第15話 家が建ちました
「いや嬉しい。嬉しいけど納屋じゃなくね!?」
なななんと! 昨日まで納屋の残骸が悲しく転がっていた場所には、立派なウッドハウスが建っていたのだった。
しかも2階建てである。
「オイラが本気を出せばこんなもんでやんす。2LDKでやんす」
「ブヒ!(夢のマイホーム!)」
基礎工事段階ですでに「あれ? 広くない?」とは思っていたが、まさかこんなことになるとは想像していなかった。
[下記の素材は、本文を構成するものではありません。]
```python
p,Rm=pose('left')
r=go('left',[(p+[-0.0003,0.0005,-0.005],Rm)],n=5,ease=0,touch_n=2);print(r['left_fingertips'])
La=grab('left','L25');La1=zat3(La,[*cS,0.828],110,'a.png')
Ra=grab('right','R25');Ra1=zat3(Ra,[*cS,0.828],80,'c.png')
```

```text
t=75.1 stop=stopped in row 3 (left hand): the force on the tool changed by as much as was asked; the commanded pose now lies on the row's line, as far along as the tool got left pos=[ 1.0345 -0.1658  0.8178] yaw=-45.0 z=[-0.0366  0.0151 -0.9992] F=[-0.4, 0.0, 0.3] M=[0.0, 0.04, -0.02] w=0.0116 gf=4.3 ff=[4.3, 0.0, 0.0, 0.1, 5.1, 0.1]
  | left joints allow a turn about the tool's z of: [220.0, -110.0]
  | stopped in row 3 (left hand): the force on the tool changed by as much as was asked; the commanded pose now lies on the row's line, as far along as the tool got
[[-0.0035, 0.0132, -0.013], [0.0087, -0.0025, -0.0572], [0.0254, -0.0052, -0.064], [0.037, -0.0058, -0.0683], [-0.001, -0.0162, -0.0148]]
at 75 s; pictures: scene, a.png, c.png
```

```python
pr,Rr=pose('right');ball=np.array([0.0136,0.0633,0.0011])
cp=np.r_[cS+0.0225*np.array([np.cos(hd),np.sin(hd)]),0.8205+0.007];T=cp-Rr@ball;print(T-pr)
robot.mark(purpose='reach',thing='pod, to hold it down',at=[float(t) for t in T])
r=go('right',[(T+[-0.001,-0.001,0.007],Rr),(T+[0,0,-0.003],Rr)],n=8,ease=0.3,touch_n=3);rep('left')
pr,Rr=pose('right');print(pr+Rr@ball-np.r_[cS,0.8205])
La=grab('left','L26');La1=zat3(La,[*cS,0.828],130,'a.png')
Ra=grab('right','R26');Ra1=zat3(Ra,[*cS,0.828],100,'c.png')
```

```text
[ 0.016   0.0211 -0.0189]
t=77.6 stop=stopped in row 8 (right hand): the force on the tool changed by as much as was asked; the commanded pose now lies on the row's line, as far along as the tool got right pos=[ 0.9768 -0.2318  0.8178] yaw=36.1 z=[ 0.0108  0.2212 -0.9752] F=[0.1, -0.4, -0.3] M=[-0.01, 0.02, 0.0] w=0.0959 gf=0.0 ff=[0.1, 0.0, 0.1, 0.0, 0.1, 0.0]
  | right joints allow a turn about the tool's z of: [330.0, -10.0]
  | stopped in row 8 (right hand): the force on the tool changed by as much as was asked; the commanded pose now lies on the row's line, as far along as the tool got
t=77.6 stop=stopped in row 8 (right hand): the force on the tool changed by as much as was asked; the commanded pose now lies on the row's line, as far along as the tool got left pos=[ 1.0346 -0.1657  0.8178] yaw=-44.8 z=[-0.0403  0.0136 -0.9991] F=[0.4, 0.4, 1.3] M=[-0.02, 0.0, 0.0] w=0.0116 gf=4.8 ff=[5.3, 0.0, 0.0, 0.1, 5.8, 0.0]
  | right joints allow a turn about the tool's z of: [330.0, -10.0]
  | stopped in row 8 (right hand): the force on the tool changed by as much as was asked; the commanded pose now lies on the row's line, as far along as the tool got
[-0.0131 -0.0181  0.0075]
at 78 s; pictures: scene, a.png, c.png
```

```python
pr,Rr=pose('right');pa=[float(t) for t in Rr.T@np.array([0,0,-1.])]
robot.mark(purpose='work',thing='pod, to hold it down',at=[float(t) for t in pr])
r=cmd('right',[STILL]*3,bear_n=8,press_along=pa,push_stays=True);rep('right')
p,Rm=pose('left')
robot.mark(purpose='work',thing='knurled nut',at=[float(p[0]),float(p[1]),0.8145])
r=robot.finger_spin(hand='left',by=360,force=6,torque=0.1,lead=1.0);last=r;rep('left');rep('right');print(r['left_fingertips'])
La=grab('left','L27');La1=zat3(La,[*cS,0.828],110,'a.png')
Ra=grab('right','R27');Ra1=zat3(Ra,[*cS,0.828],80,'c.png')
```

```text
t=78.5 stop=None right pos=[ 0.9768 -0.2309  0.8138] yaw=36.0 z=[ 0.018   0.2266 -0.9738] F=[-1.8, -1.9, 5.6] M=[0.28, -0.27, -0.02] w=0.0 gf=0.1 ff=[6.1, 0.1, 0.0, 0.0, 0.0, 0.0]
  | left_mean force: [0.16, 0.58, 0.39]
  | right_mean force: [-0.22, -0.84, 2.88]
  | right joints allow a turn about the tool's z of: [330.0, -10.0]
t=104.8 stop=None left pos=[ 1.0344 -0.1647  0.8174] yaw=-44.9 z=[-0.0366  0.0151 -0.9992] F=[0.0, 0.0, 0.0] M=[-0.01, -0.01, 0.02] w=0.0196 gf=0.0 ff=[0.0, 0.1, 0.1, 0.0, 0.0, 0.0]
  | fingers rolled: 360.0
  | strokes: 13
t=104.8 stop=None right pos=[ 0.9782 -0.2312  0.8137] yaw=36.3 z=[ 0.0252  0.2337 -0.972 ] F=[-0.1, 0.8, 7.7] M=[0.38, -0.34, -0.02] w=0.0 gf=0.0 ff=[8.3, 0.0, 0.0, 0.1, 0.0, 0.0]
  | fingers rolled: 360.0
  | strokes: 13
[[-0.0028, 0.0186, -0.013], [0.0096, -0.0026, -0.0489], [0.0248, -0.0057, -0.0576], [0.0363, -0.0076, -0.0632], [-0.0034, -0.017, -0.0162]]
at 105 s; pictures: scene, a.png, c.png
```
地獄丸が建設に着手したのは昨日の昼、牛若丸の中から帰ってからの事だった。
まさかのハイスピード。
まさかのオーバークオリティである。
それもそのはず、俺がちまちま土を掘っている横で「ドゴォオン(数十本の木が倒れる)」「ゴゴゴゴゴ(魔法で基礎工事)」「ポン! ポン! ポン!(木が積みあがる)」という感じで物凄かったのだ。
正直なところ「何じゃそりゃ!?」という感じだ。
そして、農地に目を向け、ウッドハウスに目を向けるとそこに存在する差に愕然とした。
圧倒的! 作業効率の! 格差! が発生していたのである。
俺だってパワースコップさえあればあのくらい出来たさ。
そうさ。あーあ、パワースコップがあればなー。
「ブヒ(元気出して)」
おっエンチョもそう思うか。
そう。そうなんですよ。
不可抗力なんですよ。
別に俺が劣ってるとか、そういう話にはならないと思うんですよね。
「ブヒ(泣かないで)」
あれ……おかしいな……
目から汗が流れてきちゃった。
「あれ? アムルの坊ちゃんどうしたでやんすか? 早く早く、中に入るでやんすよー」
「うっす! いやー地獄丸さん、さすがっすねー! えへえへへ」
◇
「この部屋ぼーくのっ!」
「あっお嬢ずるいでやんす。オイラも狙ってたでやんす」
ふたりとも楽しそうだ。
というか地獄丸も住むつもりなのか?
まあいいか。
俺は角部屋にしーようっ!
部屋の割り当てがある程度決まった頃、俺はある重大な問題に手を付けるか否かを真剣に悩んでいた。
しかしながら、これ以上の自己肯定感の低下は心に破綻をもたらしかねない。
良心に従え! 頑張れ自分!
よし! 俺は意を決した。
「……なあ地獄丸。この家、幾ら払えばいいだろうか?」
「何言ってるでやんすか。友達からお金なんて貰う訳ないでやんすよ」
地獄丸は両手をブンブン振った。
「いや、金の切れ目が縁の切れ目。ここは俺を立てると思って払わせてくれ。相場でいい。俺のなけなしの誠実を受け取ってくれ」
「そっそうでやんすか……? 相場だったら1000万ゴールドぐらいでやんすかね?」
1000万ゴールド……
「本当に無理しなくていいでやんすよ?」
「ありがとう大丈夫だ。無利子10年ローンでお願いします」
ああ、良心に従うのは気持ち良いな。
いや、気持ち悪い。吐きそうだ……
そんなこんなで俺は1000万の借金を抱えてしまったのであった。